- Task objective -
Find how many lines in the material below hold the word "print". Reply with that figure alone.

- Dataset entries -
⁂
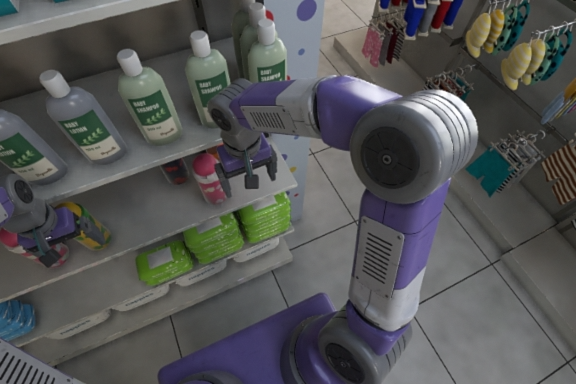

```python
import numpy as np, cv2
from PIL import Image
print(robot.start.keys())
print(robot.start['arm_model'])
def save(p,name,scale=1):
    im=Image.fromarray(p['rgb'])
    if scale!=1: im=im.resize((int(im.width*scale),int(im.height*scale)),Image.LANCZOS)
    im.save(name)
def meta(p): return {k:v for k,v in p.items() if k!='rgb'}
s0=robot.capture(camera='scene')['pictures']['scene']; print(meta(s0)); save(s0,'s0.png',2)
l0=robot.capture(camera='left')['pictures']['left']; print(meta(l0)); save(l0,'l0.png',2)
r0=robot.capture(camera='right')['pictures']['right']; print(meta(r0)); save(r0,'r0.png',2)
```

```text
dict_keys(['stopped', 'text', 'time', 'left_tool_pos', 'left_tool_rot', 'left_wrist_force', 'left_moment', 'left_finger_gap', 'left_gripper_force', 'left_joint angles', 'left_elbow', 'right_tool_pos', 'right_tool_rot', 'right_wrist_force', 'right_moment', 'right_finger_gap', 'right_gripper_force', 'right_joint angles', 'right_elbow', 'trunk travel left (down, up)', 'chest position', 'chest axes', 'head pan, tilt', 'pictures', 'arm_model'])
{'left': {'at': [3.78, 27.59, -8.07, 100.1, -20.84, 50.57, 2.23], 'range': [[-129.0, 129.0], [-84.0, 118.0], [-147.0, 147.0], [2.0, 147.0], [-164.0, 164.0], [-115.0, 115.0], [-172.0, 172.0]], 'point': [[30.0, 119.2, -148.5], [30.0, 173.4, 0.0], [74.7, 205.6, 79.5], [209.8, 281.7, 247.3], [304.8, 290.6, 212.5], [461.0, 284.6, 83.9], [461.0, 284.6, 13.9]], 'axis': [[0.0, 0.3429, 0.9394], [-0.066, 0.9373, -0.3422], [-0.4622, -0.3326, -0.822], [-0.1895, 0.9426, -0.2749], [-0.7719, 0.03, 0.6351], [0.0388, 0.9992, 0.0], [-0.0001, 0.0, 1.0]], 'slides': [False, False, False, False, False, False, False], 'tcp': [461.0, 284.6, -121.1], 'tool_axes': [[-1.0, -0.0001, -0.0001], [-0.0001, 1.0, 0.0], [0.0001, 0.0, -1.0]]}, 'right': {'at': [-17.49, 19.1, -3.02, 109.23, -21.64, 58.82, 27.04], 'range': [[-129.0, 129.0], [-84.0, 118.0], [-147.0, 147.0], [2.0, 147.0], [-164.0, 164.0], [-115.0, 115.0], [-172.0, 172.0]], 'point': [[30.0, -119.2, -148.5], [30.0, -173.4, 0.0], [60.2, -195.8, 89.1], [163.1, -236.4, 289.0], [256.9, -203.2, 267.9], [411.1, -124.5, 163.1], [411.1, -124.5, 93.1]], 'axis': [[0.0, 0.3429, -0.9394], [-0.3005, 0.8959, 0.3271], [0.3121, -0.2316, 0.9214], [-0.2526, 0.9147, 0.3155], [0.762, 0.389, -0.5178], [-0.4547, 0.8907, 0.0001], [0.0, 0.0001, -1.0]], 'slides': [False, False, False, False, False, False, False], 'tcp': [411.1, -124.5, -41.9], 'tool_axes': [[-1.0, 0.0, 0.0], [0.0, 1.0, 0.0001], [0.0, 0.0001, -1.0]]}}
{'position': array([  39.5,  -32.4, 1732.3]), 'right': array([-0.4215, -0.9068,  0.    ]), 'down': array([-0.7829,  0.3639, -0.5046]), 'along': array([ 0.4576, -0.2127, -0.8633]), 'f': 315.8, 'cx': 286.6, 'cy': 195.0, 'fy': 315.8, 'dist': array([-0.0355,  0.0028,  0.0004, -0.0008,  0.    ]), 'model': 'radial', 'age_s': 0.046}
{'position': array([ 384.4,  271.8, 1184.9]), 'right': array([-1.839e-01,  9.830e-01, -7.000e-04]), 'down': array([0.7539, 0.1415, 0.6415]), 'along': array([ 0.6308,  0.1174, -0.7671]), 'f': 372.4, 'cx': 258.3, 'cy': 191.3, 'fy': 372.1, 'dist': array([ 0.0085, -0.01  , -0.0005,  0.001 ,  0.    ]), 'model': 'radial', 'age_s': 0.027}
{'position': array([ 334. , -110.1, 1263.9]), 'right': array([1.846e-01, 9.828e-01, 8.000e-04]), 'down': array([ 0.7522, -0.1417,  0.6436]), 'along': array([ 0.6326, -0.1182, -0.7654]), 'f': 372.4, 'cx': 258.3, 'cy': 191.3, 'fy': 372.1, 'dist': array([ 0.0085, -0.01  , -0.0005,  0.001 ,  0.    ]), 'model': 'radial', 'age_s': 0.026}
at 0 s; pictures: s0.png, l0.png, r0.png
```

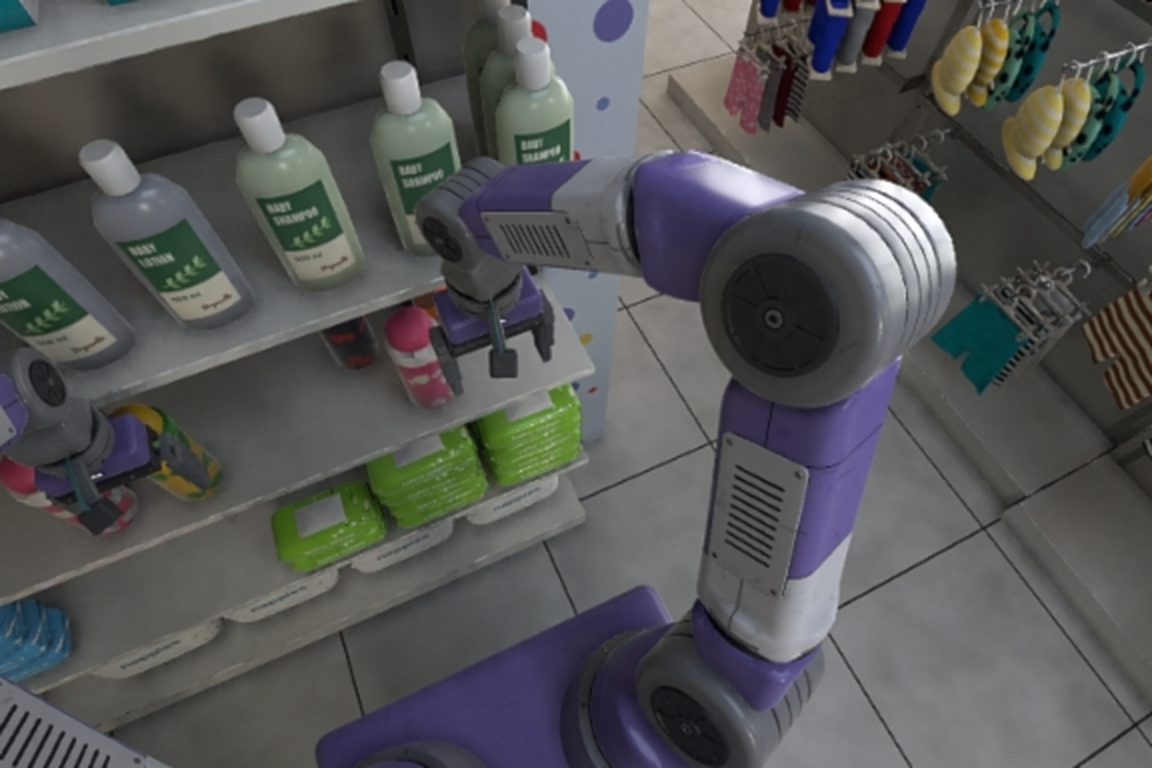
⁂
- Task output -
5